A new class of products and services

Whitepages is embracing an open philosophy and making its data available to developers everywhere. An overview of the WhitePages API is publicly available and accessing the API only requires an email verification.

Now WhitePages is servicing an increasing number of customers via its API. The Contact Graph is used by these customers for:

  • fraud prevention ;
  • lead qualification and contact data completion ;
  • identity verification and normalization ;
  • personalization and retargeting.

Using a flexible, easy to understand and high performance graph back-end allowed Whitepages to turn its 17 year experience in the data collection business into a platform used by companies like Amazon, Microsoft or Twilio.

Whitepages is following other companies betting heavily on graphs.
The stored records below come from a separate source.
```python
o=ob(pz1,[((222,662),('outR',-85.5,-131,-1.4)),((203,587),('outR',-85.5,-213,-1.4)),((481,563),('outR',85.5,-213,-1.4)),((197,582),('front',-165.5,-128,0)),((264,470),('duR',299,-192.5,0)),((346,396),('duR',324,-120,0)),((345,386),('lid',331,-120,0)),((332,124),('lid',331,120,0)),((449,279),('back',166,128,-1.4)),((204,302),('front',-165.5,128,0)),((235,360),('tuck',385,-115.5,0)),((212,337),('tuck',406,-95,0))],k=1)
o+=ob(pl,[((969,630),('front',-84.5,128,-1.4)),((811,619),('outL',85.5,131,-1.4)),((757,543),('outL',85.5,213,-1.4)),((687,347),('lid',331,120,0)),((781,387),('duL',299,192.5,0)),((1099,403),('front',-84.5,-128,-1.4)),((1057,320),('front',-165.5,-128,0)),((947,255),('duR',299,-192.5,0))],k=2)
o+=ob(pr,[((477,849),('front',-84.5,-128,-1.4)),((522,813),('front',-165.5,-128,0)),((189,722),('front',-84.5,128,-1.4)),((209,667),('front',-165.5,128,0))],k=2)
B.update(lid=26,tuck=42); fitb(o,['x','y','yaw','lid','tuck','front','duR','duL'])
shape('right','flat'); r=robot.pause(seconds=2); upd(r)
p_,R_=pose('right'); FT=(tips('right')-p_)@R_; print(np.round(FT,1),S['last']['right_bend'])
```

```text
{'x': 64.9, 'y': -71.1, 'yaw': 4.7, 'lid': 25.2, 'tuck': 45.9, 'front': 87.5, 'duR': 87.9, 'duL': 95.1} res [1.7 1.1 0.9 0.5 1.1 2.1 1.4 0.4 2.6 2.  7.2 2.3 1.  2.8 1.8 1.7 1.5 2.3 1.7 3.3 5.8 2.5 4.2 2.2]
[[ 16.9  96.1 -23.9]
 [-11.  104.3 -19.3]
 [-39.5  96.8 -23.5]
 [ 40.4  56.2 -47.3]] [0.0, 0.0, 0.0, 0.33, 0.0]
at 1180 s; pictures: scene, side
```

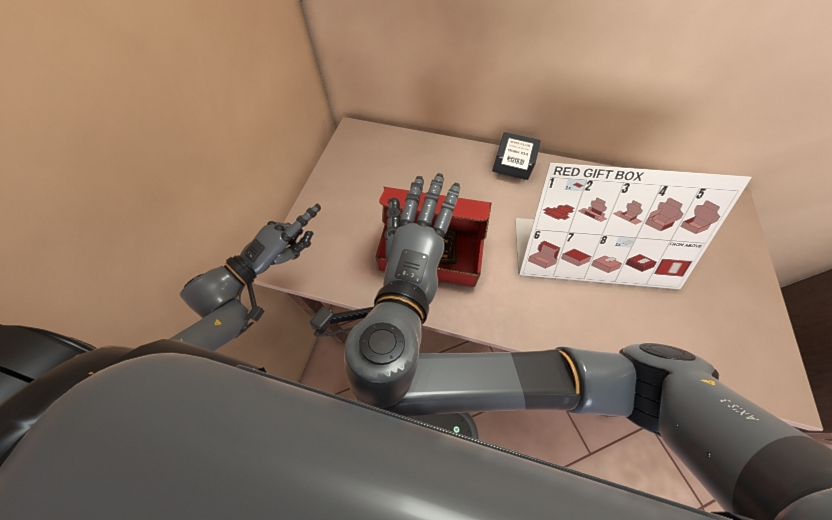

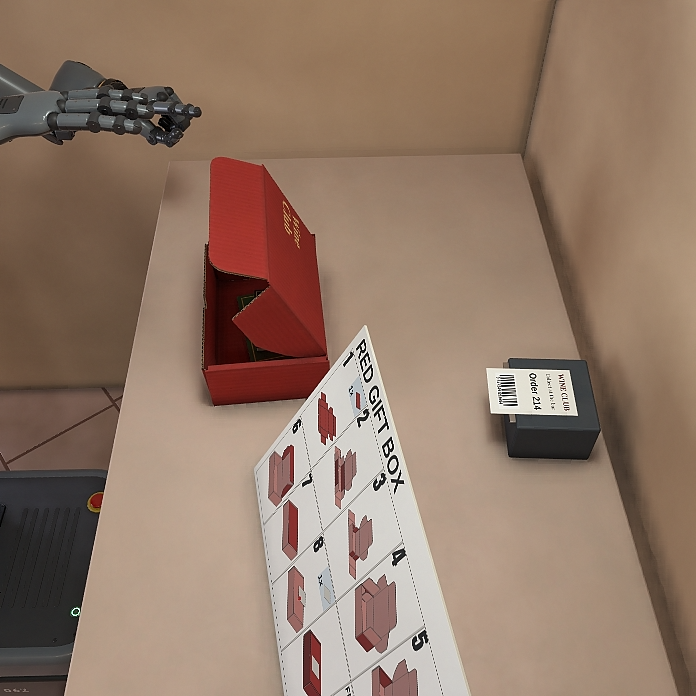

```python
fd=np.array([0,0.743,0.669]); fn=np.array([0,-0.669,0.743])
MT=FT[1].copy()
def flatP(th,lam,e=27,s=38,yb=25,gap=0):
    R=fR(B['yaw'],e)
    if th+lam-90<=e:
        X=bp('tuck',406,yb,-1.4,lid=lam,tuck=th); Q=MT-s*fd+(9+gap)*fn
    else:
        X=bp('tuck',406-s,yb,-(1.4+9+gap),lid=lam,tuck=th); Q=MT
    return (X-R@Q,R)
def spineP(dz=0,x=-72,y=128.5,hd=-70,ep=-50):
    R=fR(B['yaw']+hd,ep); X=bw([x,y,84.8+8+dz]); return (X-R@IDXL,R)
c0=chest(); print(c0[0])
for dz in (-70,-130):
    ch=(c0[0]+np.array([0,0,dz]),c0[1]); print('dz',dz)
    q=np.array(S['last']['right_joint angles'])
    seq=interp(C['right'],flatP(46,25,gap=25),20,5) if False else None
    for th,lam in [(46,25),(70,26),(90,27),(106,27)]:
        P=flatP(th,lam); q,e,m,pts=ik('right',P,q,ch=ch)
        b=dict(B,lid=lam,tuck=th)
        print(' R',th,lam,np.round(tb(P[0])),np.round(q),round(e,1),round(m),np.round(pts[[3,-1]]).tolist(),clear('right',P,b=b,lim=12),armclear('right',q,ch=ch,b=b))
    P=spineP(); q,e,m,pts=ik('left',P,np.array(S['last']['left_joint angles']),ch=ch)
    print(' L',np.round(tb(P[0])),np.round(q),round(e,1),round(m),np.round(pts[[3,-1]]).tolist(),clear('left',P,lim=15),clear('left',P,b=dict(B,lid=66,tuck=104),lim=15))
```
Last year, Facebook announced Graph Search, a search engine smart enough to understand the connections within the users of Facebook, places, tastes, etc. Crunchbase recently announced the Business Graph. It is now using the Neo4j graph database to make its data about startups more easily available to the world.

Whitepages had a challenge : storing hundreds of millions of relationships between various entities and finding connections quickly in this dataset. Like more and more companies, it turned to a graph database to solve this issue. The result were good enough to enable Whitepages to give direct access to its data through a public API. It shows how graph technologies create new opportunities to find value in already existing data.